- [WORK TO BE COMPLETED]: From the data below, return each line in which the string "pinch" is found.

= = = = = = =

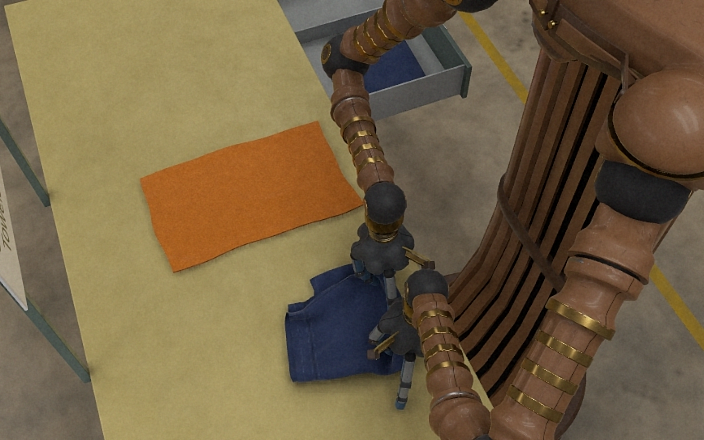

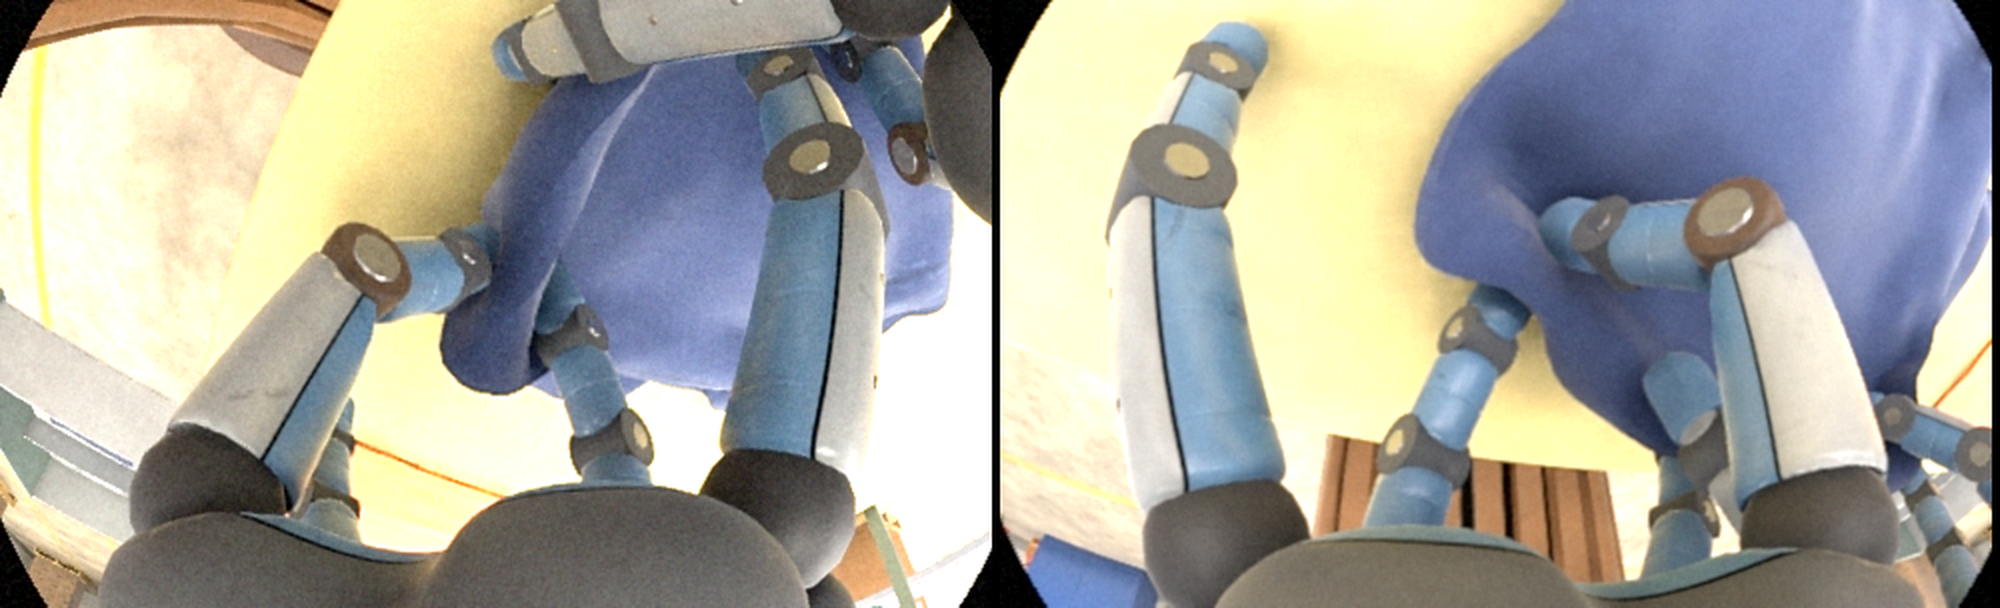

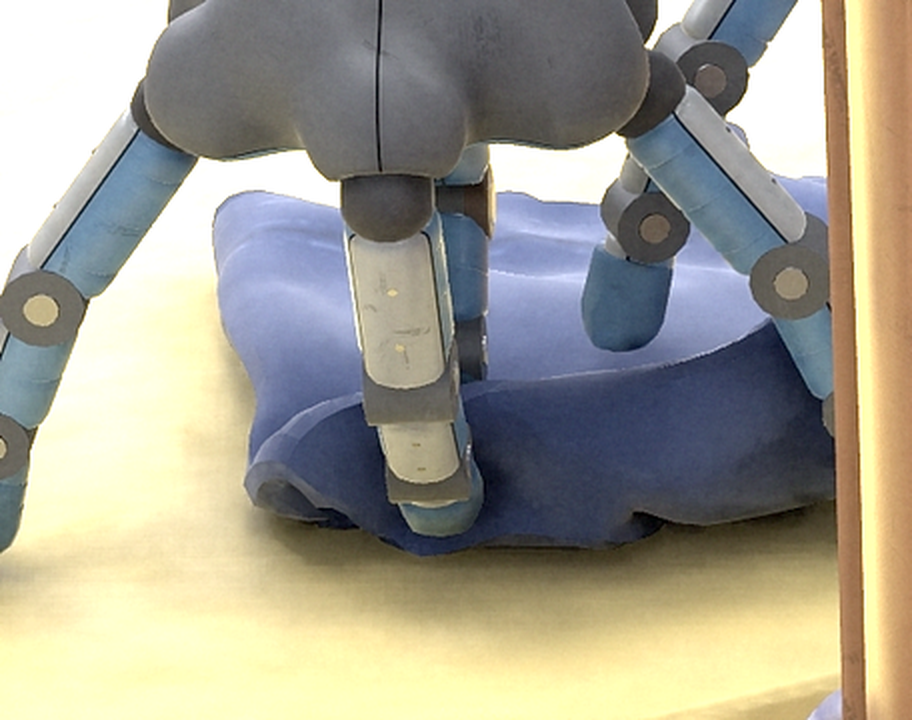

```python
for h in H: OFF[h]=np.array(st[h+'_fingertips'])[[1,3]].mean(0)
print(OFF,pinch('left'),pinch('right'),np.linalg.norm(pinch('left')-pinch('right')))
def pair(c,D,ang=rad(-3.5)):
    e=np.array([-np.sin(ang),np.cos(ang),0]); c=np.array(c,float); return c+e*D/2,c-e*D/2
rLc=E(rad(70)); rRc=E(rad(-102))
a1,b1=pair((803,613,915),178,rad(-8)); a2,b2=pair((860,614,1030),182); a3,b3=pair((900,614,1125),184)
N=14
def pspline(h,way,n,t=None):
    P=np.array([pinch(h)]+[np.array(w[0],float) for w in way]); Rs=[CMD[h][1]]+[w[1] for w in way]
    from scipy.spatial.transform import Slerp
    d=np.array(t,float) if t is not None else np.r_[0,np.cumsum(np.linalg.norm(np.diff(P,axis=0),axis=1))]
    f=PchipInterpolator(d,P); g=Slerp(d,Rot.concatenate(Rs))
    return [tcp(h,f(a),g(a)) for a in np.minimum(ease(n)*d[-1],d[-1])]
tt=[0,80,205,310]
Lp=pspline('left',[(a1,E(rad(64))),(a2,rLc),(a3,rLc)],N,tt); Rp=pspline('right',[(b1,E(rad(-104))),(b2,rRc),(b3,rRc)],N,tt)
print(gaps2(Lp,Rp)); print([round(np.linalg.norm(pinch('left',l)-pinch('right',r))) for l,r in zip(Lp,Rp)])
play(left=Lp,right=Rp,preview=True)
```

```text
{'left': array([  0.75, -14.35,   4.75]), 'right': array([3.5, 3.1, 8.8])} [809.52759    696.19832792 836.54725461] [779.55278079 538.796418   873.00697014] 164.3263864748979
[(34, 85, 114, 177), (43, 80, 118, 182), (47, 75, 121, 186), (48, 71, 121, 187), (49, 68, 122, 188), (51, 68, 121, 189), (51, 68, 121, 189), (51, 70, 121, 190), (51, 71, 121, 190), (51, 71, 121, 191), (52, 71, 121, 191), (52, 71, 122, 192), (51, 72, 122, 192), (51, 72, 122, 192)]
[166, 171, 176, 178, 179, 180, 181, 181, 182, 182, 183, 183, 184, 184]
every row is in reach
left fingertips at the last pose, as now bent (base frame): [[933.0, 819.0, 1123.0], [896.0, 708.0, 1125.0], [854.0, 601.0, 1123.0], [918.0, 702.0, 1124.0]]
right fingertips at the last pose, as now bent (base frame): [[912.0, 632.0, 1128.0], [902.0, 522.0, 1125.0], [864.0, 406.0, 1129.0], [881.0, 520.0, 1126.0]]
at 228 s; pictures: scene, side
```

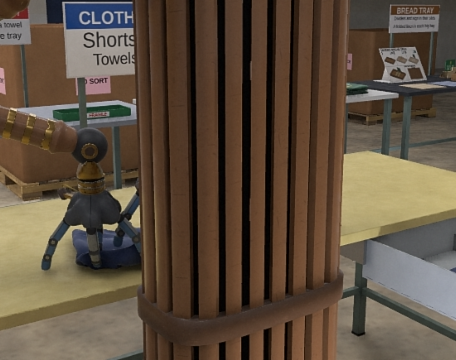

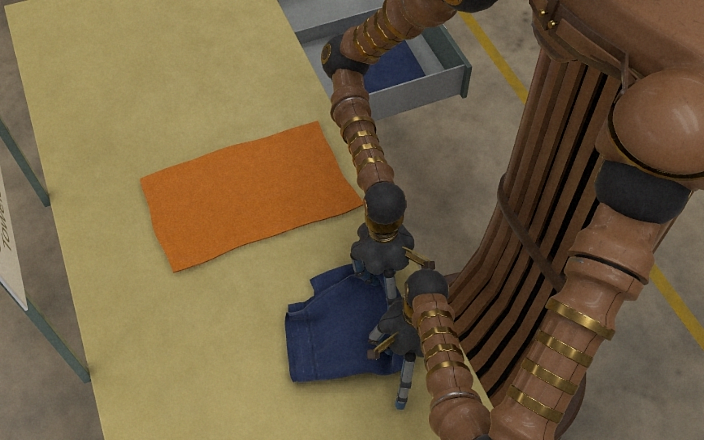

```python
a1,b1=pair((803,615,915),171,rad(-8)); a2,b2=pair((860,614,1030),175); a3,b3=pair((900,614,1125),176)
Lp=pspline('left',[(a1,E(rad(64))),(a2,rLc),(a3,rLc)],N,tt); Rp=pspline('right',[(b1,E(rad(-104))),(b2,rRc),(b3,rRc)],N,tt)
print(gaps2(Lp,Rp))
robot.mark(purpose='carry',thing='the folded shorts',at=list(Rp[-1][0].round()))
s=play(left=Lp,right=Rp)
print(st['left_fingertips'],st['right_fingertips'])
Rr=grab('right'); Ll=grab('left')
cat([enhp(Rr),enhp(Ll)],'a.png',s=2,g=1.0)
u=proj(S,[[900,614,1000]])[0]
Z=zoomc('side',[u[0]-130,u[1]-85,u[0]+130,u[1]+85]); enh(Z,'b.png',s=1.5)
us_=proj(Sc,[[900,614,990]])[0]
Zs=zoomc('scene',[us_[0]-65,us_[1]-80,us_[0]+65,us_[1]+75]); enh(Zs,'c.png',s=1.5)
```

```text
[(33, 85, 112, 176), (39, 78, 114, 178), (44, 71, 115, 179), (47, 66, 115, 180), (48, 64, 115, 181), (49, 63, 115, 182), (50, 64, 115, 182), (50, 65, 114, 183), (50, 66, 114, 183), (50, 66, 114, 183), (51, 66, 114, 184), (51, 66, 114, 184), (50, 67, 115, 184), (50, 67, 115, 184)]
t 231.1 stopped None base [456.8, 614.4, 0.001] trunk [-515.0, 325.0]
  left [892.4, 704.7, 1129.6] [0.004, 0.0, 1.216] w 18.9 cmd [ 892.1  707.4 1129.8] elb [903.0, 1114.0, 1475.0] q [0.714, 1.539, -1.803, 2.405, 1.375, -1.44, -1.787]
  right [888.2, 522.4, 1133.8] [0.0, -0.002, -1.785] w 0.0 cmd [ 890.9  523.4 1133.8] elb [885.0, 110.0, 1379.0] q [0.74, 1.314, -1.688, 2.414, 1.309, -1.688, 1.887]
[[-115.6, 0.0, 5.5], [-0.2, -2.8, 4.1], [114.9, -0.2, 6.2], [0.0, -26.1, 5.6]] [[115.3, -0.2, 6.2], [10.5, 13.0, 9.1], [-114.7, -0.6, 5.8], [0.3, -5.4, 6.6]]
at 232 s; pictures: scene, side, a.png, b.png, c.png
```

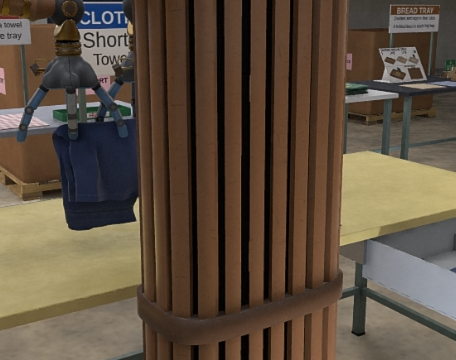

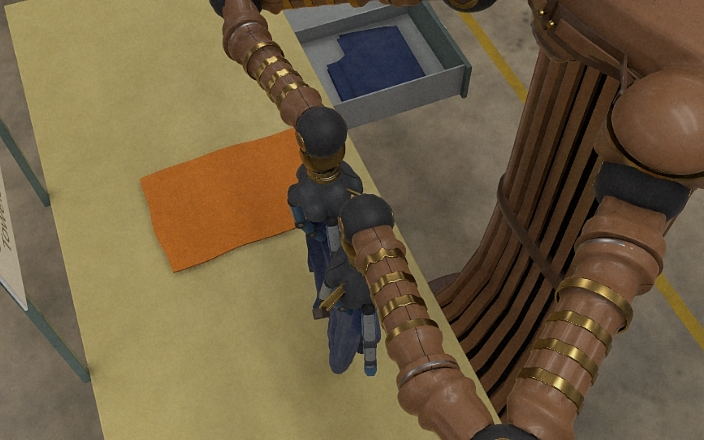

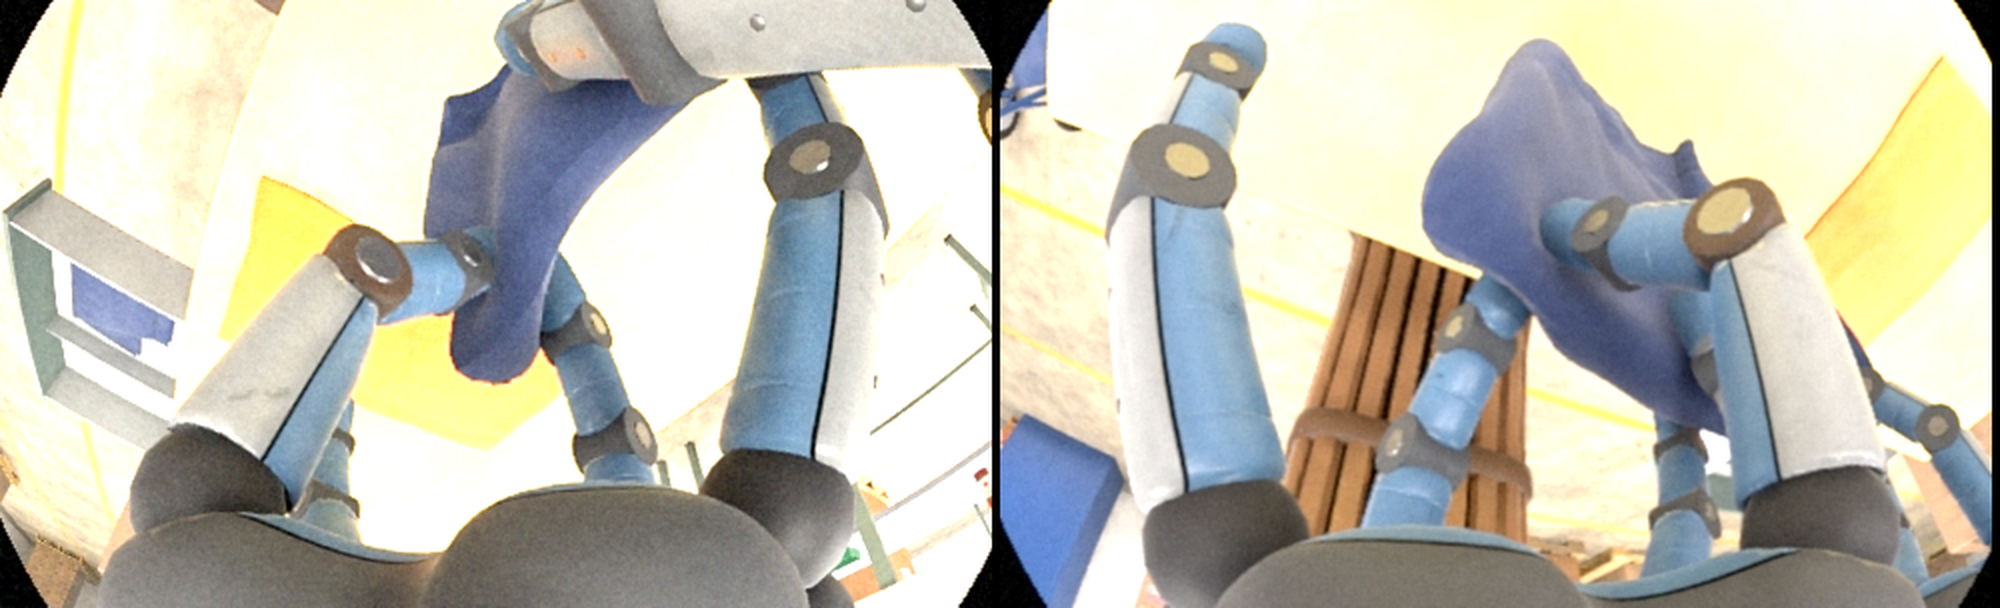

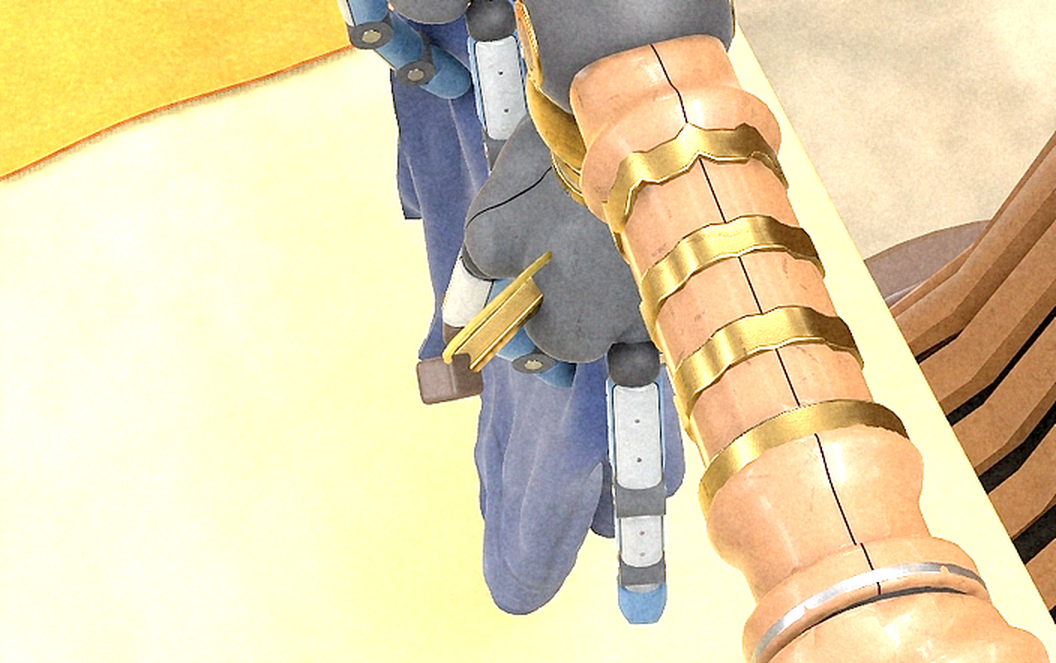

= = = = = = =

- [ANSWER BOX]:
print(OFF,pinch('left'),pinch('right'),np.linalg.norm(pinch('left')-pinch('right')))
    P=np.array([pinch(h)]+[np.array(w[0],float) for w in way]); Rs=[CMD[h][1]]+[w[1] for w in way]
print(gaps2(Lp,Rp)); print([round(np.linalg.norm(pinch('left',l)-pinch('right',r))) for l,r in zip(Lp,Rp)])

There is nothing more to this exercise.